AI is rapidly transforming the shape of businesses around the world and has explicitly been named by executives as a reason for layoffs. But most people don’t think it will come for their jobs.
According to a new poll released Thursday morning, many workers in several major economies predict that their own jobs and trades will be relatively unaffected by AI, even as they acknowledge that the technology will likely have large effects on society as a whole.
The survey, conducted by YouGov in partnership with Udemy, an online education platform, took the opinions of over 4,500 working-age adults across the United States, United Kingdom, India and Brazil.
While 70% of adults surveyed in the U.K. worry about economywide AI impacts, 39% worry about AI-related consequences for their own occupation. In the U.S., 72% of surveyed adults said they worried about the broader economic effects of AI, while 47% said they were concerned about their own jobs.
Elizabeth Weingarten, head of behavioral science insights at Udemy, said this observed spread in responses reveals psychological tendencies that have appeared in prior economic transitions.
“I think this shift is akin to a blind spot that many people had in the 1990s when the internet was first becoming more of a phenomenon,” Weingarten told NBC News. “There was this broad awareness that, ‘Yes, this is happening, and people are using it in certain corners,’ but not necessarily that this is going to disrupt every industry, and this is going to disrupt the way that I do my work.”

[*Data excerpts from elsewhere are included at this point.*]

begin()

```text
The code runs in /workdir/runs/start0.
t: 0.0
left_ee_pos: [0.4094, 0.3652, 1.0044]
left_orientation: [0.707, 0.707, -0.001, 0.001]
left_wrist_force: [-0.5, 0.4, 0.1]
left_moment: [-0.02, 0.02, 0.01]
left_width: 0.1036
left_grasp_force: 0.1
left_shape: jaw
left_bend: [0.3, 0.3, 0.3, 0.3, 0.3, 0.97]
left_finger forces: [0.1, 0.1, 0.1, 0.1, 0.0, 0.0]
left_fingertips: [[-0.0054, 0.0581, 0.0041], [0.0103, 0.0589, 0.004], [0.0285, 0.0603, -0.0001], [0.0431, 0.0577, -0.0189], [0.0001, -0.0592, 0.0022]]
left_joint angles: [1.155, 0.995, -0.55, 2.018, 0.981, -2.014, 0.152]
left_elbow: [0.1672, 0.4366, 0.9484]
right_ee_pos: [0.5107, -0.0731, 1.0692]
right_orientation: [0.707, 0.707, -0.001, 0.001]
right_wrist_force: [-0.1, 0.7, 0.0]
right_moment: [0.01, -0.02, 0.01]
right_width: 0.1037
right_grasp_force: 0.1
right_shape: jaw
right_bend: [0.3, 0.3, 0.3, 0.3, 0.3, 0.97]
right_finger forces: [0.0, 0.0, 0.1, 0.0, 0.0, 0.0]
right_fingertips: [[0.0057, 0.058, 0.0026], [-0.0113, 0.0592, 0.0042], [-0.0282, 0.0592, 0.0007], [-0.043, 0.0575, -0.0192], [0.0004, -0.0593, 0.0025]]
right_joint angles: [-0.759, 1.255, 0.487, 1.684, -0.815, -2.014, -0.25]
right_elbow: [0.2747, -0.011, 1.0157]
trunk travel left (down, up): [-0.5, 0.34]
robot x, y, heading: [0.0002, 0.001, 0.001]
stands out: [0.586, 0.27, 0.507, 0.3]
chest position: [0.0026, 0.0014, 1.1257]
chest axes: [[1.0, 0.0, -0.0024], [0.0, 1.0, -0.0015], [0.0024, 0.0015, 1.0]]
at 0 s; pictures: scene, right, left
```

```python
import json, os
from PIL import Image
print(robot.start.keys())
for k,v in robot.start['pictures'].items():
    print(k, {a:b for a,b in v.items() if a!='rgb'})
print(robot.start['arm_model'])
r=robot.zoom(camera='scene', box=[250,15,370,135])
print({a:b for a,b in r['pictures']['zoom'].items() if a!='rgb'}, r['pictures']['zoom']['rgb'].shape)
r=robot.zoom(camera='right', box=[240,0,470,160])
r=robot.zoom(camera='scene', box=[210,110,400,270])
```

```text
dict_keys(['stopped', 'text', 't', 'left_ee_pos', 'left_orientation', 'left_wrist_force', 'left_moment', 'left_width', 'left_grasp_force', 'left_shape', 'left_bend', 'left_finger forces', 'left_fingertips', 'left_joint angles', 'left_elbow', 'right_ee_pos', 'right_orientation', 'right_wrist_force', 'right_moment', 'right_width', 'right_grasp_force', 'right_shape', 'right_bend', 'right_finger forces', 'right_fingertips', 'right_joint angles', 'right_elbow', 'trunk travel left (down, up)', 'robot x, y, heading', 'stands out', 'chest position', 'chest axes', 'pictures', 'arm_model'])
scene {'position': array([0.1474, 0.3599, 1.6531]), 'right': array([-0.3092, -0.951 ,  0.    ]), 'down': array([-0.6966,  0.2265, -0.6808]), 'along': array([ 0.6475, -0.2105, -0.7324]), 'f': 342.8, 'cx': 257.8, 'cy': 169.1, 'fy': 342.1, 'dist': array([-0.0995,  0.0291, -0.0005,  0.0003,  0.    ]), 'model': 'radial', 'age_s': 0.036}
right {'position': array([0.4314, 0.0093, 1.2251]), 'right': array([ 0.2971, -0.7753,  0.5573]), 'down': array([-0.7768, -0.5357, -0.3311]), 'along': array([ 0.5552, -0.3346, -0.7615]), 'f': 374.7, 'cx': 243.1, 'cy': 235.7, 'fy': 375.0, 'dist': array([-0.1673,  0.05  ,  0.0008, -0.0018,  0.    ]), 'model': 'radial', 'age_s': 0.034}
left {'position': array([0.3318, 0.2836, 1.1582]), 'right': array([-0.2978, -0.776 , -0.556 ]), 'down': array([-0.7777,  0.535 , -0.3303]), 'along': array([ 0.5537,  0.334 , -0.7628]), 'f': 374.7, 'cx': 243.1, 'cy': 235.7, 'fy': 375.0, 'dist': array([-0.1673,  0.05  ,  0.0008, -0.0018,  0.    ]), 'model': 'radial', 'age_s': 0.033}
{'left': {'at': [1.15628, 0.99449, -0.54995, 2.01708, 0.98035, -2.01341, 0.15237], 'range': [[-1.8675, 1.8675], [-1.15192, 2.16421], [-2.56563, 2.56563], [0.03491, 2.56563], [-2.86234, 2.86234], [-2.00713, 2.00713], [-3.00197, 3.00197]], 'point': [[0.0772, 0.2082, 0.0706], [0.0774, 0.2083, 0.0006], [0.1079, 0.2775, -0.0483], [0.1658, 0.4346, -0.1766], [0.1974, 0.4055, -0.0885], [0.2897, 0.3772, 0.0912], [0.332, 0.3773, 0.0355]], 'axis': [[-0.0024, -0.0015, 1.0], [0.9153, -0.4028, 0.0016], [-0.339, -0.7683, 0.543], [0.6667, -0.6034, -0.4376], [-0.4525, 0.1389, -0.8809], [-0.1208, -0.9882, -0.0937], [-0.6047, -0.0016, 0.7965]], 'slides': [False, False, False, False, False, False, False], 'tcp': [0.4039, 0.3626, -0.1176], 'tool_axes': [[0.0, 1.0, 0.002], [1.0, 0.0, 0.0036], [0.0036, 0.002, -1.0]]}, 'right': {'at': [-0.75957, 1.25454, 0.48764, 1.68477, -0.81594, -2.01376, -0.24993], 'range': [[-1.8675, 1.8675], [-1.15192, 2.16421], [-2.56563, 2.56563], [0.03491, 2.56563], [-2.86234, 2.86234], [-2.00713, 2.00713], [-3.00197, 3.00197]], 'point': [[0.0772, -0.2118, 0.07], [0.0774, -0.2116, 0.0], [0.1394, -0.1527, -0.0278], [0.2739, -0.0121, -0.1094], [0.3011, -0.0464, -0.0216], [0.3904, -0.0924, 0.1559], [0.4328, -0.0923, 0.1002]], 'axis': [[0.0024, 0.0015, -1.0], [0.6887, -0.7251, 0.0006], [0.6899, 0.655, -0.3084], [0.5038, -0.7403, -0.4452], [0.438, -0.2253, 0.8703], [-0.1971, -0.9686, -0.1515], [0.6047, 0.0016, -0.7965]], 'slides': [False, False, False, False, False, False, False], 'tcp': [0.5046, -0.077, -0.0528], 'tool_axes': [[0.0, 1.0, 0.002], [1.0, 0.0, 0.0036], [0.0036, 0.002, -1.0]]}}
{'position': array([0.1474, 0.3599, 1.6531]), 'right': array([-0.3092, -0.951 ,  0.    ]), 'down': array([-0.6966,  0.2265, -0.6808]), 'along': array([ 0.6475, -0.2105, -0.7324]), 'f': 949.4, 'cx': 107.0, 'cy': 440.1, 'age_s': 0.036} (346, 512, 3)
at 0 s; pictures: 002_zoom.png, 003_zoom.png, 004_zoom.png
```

The YouGov/Udemy report also found that many workers feel they lack the AI skills necessary for an AI-focused economy.
This perceived skill gap was particularly apparent in the U.K., where 55% of workers said they had not received any AI training. At the same time, only 64% of British workers expressed motivation for career skill development.
“The AI train appears to be in motion,” Weingarten said. “It’s leaving the station, but people are not buying a ticket to ride.” Weingarten attributed the disparity to a phenomenon called the “awareness action gap.”
“People are saying, ‘I’m aware that this is coming, but I’m OK for right now. I can spend my spare time pursuing a hobby or thinking about saving money or whatever it is. I don’t have to take this action now or today.’”
Andrew Garin, an associate professor of economics at Carnegie Mellon University who was not involved in the survey, said that it broadly made sense for people to be unsure about how AI would affect their own jobs: “Even though we’ve seen the power of AI tools, the specific use cases in work where AI will be adopted successfully at scale is still unclear.”
“It’s normal to not want to invest money and significant time when you could be working and being productive, doing what you have to do right now, when you don’t know if AI skills are going to be valued,” Garin said.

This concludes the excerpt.